For-give, vor-geben, per-dón, perdão. Praticamente em todos os idiomas a palavra perdoar obedece a sua origem do latim vulgar perdonare, que é formada pela junção do prefixo per (através de) com a palavra donare, que representa o ato de doar ou, melhor ainda, dar-se.

Depois de muitos séculos e de muitas refl exões e textos sobre o assunto, a filósofa alemã Hannah Arendt, que migrou para os Estados Unidos com a ascensão do nazismo, escreveu, em seu livro 'A condição humana', que o perdão é uma resposta libertária: "[o perdão] é a única forma de reação que não 're-age' apenas, mas age de novo e inesperadamente, sem ser condicionada pelo ato que provocou e de cujas consequências liberta tanto quem perdoa quanto o que é perdoado [...] é a liberação dos grilhões da vingança".

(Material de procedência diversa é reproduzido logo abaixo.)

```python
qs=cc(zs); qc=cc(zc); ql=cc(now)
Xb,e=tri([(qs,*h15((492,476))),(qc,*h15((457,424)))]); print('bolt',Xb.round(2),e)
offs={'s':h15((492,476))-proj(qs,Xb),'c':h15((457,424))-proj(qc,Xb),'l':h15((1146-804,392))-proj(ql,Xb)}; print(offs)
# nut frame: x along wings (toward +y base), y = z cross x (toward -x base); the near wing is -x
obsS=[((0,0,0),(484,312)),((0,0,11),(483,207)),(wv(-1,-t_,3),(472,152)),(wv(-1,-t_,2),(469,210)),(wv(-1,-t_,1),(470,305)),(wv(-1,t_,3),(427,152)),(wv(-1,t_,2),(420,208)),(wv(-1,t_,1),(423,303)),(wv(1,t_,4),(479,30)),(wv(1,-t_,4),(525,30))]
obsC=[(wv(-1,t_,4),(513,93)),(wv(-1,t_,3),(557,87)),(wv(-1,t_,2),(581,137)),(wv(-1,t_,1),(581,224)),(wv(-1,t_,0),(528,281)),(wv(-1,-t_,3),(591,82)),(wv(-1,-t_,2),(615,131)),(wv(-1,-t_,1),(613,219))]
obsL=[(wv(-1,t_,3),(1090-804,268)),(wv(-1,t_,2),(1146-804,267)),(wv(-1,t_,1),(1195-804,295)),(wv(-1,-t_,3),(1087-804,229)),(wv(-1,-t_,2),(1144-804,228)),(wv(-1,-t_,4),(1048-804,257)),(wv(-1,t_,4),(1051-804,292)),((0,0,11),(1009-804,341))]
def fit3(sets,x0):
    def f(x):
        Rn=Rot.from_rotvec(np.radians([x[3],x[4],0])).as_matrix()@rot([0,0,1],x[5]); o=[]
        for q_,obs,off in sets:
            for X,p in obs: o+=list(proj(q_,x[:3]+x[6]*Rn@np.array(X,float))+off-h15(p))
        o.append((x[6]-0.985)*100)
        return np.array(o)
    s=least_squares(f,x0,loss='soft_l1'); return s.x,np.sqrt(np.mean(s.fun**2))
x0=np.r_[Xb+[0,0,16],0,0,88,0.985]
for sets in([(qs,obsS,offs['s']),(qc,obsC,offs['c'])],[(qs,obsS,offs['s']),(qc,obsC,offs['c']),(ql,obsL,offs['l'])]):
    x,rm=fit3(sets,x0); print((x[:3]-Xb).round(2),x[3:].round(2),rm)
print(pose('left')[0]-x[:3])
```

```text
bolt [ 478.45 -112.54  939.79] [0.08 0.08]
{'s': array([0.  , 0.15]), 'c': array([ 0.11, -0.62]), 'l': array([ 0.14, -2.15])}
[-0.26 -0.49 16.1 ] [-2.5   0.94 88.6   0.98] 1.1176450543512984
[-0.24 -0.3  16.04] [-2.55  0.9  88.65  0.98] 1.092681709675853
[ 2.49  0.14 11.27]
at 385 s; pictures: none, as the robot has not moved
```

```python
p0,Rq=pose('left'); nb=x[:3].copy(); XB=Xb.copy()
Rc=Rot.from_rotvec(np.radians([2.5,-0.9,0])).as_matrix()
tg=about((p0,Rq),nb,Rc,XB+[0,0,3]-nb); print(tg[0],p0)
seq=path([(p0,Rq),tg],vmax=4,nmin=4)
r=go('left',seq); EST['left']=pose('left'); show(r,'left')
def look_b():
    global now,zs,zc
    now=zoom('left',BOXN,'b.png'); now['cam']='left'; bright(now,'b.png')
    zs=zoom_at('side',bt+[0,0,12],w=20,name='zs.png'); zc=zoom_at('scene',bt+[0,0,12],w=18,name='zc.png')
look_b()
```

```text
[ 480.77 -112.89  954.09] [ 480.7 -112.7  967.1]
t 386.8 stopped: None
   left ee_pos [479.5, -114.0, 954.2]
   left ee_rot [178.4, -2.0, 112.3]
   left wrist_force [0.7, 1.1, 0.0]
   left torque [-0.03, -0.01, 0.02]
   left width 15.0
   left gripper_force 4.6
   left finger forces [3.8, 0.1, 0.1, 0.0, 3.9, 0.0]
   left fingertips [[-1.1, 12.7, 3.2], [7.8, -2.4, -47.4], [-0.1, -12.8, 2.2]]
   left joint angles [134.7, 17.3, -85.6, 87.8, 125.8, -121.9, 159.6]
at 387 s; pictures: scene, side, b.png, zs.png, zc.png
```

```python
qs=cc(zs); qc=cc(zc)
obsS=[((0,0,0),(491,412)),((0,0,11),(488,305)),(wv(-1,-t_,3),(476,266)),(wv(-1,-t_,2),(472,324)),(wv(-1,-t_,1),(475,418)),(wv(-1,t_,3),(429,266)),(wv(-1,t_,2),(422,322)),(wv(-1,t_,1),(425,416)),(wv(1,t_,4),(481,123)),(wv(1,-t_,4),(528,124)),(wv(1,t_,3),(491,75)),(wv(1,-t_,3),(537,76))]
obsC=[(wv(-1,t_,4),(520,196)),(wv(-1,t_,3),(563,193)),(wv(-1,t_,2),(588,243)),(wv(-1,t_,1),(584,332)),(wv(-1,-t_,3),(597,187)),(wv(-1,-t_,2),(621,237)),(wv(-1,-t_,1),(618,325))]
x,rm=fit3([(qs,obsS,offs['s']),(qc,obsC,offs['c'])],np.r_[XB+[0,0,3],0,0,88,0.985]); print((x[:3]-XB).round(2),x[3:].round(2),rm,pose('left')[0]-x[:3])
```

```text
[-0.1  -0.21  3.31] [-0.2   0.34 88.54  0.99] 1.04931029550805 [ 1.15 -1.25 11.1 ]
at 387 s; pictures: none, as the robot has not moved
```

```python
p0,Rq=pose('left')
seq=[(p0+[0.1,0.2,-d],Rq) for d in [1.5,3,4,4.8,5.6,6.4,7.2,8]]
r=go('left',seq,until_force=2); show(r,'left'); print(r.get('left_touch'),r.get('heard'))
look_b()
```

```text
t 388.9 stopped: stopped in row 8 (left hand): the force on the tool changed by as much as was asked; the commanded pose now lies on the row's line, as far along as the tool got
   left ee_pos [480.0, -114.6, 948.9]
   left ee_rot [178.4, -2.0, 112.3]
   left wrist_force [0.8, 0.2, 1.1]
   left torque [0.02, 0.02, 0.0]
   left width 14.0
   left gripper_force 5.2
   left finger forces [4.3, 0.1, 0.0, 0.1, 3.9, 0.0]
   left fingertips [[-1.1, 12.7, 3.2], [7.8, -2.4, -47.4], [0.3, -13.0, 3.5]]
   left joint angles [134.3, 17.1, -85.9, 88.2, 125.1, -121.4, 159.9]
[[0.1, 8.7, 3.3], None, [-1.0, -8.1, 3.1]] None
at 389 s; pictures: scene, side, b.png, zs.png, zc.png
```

É de autoria de Freud o notável texto 'Repetição, lembrança, translaboração'. Nele, o pai da psicanálise propõe que o inconsciente, que aprisiona a pessoa no passado e não permite que ela conviva em harmonia com o presente nem consiga ver esperança no futuro, seja examinado com coragem e grandeza suficiente para produzir o mais importante dos perdões: o perdão a si mesmo.